From the Desk of Father Nathan

St Gabriel Catholic Church | Pompano Beach
God Bless You All

Image: CNA Roman Catholics celebrate the Spanish Carmelite reformer and mystic St. Teresa of Avila,

A Message from Father Nathan

My dearest people who are all close to my heart!
Lots of love, blessings, and prayers to you all.

Saint Teresa of Avila

(born March 28, 1515)

October 15

This week we are going to celebrate the Feast of Saint Teresa of Avila. The daughter of a Jewish convert and his second wife, Saint Teresa of Avila, was born on March 28, 1515.  She had a happy childhood with her brothers and cousins and was fascinated by novels that told tales of chivalry.

After the death of her elder brother John, in 1524 and the loss of her mother, Beatrice, the young woman was sent to study at the Augustinian Monastery of Our Lady of Grace, where she was struck by a first existential crisis. After a serious illness, she returned to her father’s home and witnessed the departure of her beloved brother Rodrigo for the Spanish colonies overseas.

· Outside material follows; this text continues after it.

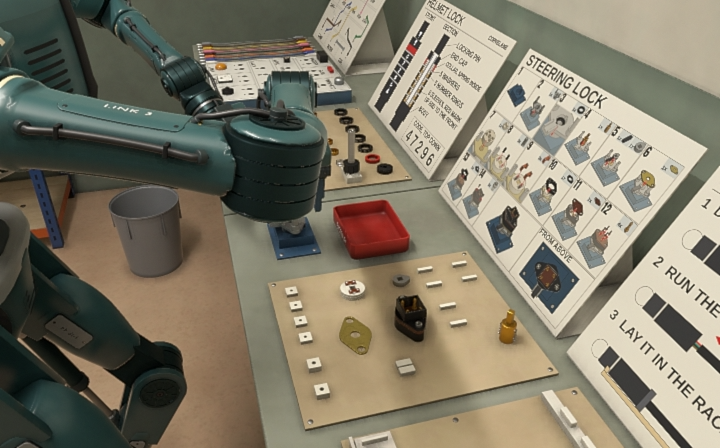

In 1536, she was hit by the so-called “great crisis” and came to the firm decision to enter the Carmelite monastery of the Incarnation of Avila. Her father, however, was opposed, and Teresa fled home. Accepted by the nuns, she made her profession on November 3, 1537.

Visions and Ecstasies

The most mysterious and interesting parts of Saint Teresa of Avila’s life are her visions and ecstasies. In her autobiography (written on the order of the bishop), and in other texts and letters, Teresa describes the various stages of divine, visual and auditory manifestations.

She is seen levitating, falling into disarray, and laying still as death ( as Bernini depicts her around 1650, in the statue in the church of Our Lady of Victory in Rome).

“Ecstasy of Saint Teresa,” 1647–1652, Gian Lorenzo Bernini. Cornaro Chapel, Santa Maria della Vittoria, Rome. (Public Domain)

Great Spiritual Growth

These events correspond to a great spiritual growth, which Teresa, who had a natural gift for the literary, would pour into her mystical texts, which are among the clearest, most powerful poetics ever written.

Her intense spirituality did not always meet with understanding. Some of her confessors would even consider her a victim of demonic illusions. She was supported by the Jesuit, St. Francis Borgia, and the Franciscan friar, St. Pietor d’Alcantara, who dissipated the doubts of her accusers.

In the end, Teresa would have the best of it: with the birth of the reformed Order of Carmelites and the Discalced Carmelites.

Teresa’s most famous work is certainly the Interior Castle, the soul’s journey in search of God through seven particular steps of elevation, alongside her Way of Perfection, and the Book of Her Foundations, as well as numerous maxims, poems, and prayers.

Tireless despite her constant health struggles, Saint Teresa of Avila died in Alba de Tormes in 1582, during one of her journeys.

“O my Lord, and my spouse, the desired hour is now come,” she stated. “The hour is at last come, wherein I shall pass out of this exile, and my soul shall enjoy in thy company what it hath so earnestly longed for.”

She was canonized on March 22, 1622, along with three of her greatest contemporaries: St. Ignatius Loyola, St. Francis Xavier, and St. Philip Neri.

In 1970, Pope St. Paul VI proclaimed St. Teresa as one of the first two woman Doctors of the Church, along with 14th-century Dominican St. Catherine of Siena.

God bless you all.

With lots of love and blessing.

Ever wanting to be faithful to your service.